Book Title: De bykorf des gemoeds : honing zaamelende uit allerly bloemen / vervattende over de honderd konstige figuuren ; met godlyke spreuken en stichtelyke verzen, door Jan Luiken

Author: Luiken, Jan, 1649-1712

Image Title: The Willow Tree: Time Brings Lilies and Roses

Scripture Reference:

Description: A man standing on the bank of a river points to a water willow with its trunk hollowed out from water streaming through it. Several other water willows can be seen on the other side of the water. The Dutch artist and poet Jan Luiken (1649-1712), whose initials are at the lower right, was responsible for drawing and etching this emblem, as well as for the poem that accompanies it (below).

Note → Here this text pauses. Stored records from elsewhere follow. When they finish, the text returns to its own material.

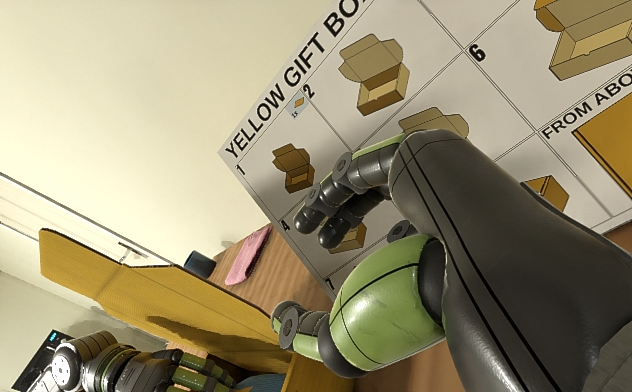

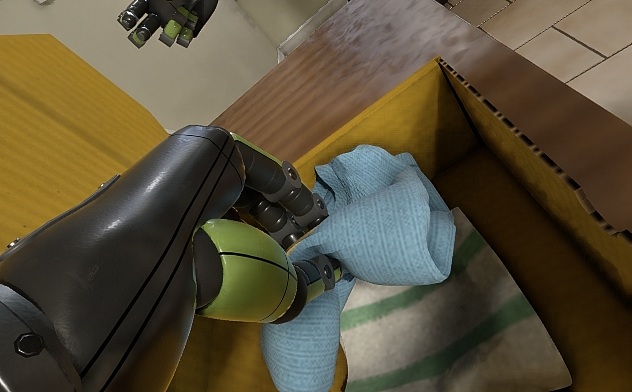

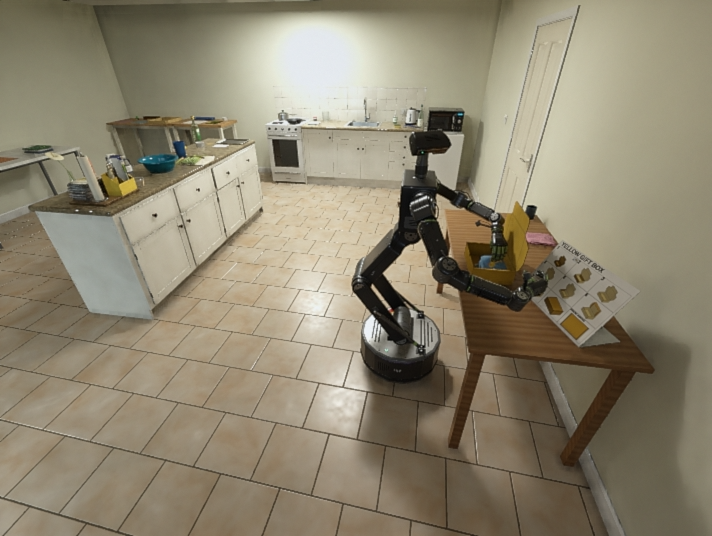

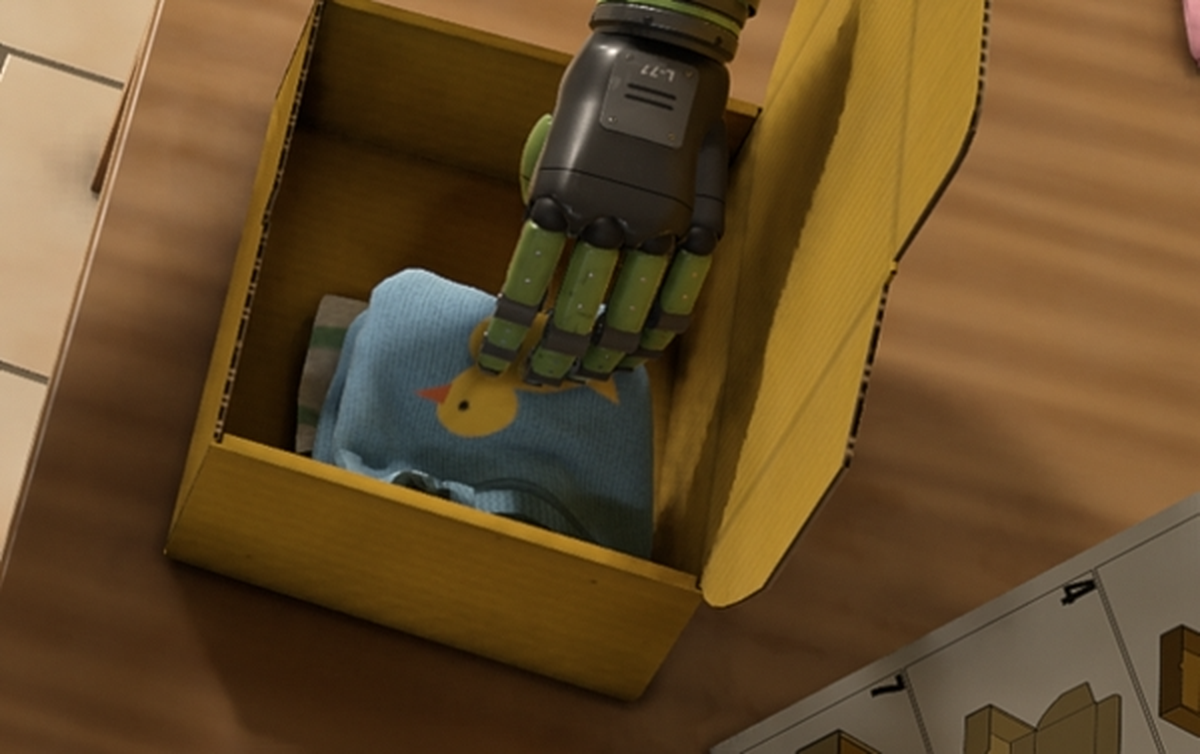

The attendant Scripture text is James 1:12.


Motto:
An ugly Appearance,
Becomes, through change indeed attractive.

Poem:
The Water willow, now often pruned,
Becoming a knobby knot,
Is ungraceful and horrible when viewed,
Grown old, hollow, flaky, dry and desolate.
Yet, as time will unlock the early growth,
From its virtue, that lives secretly in it,
It makes a jewel of young green sprouts,
With which its top becomes pleasantly crowned.
Take heart, o man! in various miseries,
Stooped, grown crooked, old and scorched,
The ripe time of the Lord shall turn it,
So that the crown will blossom on thy skull.
That one no one will prune,
But as a jewel and endless joy
And honor before God, thou shalt keep it eternally,
And from its strength thou shalt become fully rejuvenated.
O! Old trunk of human life,
Keep thee meanwhile at piety’s waterside,
Which can give thy thirst steady fluid,
Until thou art transplanted in Paradise,
When thou hast in hope and trust,
Endured the barren time of winter,
And hast so kept thy strength for new growth,
To ascend in greenness when the time has come.

(Translation by Josephine V. Brown, with editorial assistance from William G. Stryker)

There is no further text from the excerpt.